Challenges and Prospects: A Critical Evaluation of Nepal’s Contribution-Based SSF after Five Years

Five years have elapsed since the implementation of Nepal’s Contribution-Based Social Security Fund (SSF), yet the anticipated surge in interest from both employers and contributors has not materialized. Despite the introduction of various schemes by the SSF each year, a substantial portion of the workforce and employers remains indifferent. This lack of enthusiasm raises questions about the viability and justification of the SSF, while officials remain optimistic that interest will grow over time.

Background:
The government unveiled the contribution-based SSF on November 27, 2018, with the aim of providing social security coverage to workers in the unorganized sector, foreign employment workers, and those in agriculture. A special plan was launched in April of the following year to target these sectors. However, the response has been tepid, with only foreign employment workers showing a notable increase in participation, numbering 466,622 so far. Unorganized sector workers, unfortunately, remain unconnected to the fund.

Statistics and Participation:
According to the National Economic Census 2018, which recorded 4.3 million workers across 923,300 institutions nationwide, only 11% of workers and 7% of employers have enrolled with the SSF in the five-year period. This discrepancy between the potential reach and actual participation signals a critical challenge for the SSF.

Rohit Regmi, the joint spokesperson for the SSF, acknowledged the slow progress, citing the time it takes to make employers and contributors aware of the benefits of joining. He revealed that the SSF has sent letters to all local units, urging them to enroll informal sector workers. To date, six local units have joined, with two more in the process.

Financials and Claims:
SSF reports a collection of Rs 44.85 billion from contributors, with 333,000 contributors having received claim payments totaling Rs 6.44 billion under various schemes. While this indicates some level of engagement, it falls short of the SSF’s broader objectives.

Schemes and Their Impact:
Over the past five years, SSF has introduced a dozen schemes, some successful and others less so. Initial schemes covered medicine, health, and maternity protection, accident and disability safety, dependent family protection, and old age protection. In the fiscal year 2020/2021, the SSF introduced plans for housing loans, education loans, and social loans, yet the response from employers and contributors remained lackluster.

Specifically, only 9,744 contributors availed themselves of Rs 1.72 billion under special loans, and 17 contributors took housing loans totaling Rs 28.9 million. This suggests a gap in understanding or interest among the target audience.

Work Procedure Revisions:
Despite efforts to revise the work procedure and allocate 28.33% of contributions for pension and gratuity (20% for pension and 8.33% for gratuity), this revision has not been implemented. The new provision allows contributors to receive pension and gratuity even if they are not currently working. Employers are obligated to deduct 11% of the basic salary from workers, contribute 20% from their side, and deposit the total amount with the SSF.

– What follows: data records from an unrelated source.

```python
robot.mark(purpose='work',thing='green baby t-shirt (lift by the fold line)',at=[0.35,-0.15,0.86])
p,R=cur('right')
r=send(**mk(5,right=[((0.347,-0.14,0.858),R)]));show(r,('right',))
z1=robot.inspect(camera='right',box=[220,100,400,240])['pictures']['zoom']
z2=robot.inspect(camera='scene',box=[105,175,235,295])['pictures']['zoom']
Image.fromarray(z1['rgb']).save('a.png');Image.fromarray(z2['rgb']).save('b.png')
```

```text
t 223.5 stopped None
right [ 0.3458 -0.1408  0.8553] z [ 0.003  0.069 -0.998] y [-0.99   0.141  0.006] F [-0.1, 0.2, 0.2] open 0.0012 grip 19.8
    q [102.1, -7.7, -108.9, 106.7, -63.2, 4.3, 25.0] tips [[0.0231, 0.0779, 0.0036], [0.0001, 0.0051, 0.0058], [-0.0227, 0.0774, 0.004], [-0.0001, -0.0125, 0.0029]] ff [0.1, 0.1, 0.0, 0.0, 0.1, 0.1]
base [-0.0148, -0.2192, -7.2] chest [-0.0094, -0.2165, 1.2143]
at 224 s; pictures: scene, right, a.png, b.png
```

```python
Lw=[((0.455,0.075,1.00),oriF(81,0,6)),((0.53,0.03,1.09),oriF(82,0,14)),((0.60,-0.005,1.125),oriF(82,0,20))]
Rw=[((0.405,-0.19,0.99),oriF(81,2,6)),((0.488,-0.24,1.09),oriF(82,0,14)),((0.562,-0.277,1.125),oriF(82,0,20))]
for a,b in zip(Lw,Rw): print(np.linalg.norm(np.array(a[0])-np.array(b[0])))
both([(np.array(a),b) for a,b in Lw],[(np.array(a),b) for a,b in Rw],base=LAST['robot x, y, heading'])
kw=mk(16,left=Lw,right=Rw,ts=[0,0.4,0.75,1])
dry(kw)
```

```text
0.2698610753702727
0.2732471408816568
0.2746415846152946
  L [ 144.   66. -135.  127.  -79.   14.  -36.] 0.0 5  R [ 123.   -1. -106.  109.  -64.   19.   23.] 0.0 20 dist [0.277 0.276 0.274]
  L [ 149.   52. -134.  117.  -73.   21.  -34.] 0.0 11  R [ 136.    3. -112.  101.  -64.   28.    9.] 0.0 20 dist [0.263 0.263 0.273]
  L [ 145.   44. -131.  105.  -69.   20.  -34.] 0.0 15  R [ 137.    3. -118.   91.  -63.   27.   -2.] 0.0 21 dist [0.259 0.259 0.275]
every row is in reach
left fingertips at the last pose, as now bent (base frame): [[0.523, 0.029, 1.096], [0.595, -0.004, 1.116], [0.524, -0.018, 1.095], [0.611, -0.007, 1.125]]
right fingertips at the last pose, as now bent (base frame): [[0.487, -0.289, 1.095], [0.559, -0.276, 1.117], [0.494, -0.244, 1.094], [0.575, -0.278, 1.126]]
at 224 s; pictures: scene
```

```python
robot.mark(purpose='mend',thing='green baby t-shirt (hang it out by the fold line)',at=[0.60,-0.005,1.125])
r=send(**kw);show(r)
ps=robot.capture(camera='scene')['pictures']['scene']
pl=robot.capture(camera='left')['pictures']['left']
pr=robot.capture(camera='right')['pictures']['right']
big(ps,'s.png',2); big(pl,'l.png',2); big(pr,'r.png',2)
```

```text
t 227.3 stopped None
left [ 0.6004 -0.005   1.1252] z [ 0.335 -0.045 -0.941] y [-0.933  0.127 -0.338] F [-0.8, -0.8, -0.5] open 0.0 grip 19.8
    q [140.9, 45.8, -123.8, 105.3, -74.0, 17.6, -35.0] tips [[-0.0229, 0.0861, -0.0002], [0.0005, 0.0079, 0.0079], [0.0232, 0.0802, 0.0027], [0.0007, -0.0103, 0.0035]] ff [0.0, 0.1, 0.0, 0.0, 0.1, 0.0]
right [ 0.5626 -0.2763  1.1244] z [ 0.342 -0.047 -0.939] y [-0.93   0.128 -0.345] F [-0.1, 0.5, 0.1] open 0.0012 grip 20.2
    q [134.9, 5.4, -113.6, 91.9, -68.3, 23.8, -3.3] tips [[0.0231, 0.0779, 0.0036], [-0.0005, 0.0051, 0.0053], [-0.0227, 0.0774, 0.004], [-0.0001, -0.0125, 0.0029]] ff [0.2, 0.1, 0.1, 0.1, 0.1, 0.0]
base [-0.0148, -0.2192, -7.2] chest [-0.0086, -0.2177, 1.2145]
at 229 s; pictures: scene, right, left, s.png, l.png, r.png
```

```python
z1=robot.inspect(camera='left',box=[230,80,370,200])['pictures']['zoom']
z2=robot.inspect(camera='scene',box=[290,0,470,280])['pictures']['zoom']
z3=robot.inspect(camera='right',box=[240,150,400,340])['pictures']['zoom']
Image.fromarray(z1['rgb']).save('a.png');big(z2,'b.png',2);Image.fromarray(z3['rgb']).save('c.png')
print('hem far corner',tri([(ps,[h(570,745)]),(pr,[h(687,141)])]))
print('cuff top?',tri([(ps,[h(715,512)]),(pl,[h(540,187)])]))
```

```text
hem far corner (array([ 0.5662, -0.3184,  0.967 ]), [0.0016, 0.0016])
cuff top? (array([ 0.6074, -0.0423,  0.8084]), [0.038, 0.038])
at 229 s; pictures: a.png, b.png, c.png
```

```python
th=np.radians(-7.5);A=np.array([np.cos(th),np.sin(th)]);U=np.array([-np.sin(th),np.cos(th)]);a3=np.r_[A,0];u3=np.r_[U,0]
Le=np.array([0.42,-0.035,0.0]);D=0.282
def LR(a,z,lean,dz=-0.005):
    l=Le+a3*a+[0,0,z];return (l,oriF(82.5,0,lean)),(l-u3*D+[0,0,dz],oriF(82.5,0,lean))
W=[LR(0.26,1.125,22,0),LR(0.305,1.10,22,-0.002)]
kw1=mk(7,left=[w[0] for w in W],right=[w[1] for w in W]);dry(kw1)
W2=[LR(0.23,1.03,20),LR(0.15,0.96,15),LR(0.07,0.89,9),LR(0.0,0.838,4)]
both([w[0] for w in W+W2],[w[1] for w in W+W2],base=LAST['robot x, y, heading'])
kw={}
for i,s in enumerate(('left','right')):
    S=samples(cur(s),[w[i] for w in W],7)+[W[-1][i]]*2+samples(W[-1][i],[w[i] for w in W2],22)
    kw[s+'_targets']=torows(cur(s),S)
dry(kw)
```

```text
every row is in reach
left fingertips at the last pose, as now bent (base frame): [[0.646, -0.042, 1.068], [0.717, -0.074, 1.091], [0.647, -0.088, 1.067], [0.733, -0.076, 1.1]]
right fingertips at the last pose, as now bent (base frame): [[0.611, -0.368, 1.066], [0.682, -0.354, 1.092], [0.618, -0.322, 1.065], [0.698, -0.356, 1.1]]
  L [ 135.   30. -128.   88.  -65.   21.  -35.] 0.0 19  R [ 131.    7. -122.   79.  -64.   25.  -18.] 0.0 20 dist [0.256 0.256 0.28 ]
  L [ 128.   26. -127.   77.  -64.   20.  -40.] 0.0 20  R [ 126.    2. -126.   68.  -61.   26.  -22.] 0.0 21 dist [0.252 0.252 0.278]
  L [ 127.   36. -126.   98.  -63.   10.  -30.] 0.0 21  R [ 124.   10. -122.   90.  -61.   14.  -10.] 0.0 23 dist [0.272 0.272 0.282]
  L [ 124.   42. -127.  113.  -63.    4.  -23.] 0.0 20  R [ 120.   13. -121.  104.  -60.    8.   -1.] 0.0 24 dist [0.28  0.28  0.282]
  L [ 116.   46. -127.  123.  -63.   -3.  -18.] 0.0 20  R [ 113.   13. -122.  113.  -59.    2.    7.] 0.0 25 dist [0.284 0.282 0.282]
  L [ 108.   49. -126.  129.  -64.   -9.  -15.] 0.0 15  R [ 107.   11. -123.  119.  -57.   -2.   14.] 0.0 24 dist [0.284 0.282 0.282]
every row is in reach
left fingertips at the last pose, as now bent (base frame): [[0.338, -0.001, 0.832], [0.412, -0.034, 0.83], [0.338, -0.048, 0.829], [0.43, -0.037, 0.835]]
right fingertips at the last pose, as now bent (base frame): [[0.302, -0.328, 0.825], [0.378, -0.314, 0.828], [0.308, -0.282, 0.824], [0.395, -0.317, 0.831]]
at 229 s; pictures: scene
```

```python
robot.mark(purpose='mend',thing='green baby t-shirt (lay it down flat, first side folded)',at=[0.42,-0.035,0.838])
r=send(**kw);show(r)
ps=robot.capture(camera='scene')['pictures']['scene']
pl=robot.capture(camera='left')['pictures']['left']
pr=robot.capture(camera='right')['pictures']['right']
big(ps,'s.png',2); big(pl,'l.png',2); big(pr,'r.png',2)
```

Challenges and Way Forward:
The lukewarm response to SSF schemes poses a challenge to the social security initiative. The gap in awareness, understanding, and interest among employers and contributors necessitates a comprehensive strategy to promote the benefits of SSF participation. Collaboration with local units and continued efforts to enroll workers from the informal sector are crucial for the SSF’s success.

Conclusion:
Five years into the implementation of the Contribution-Based Social Security Fund, Nepal faces challenges in garnering widespread interest and participation from both employers and contributors. While the SSF has introduced various schemes, the response has been modest, prompting a critical evaluation of its effectiveness. The government, SSF officials, and stakeholders must work together to address the barriers hindering wider adoption and ensure the social security initiative fulfills its intended purpose in the years to come.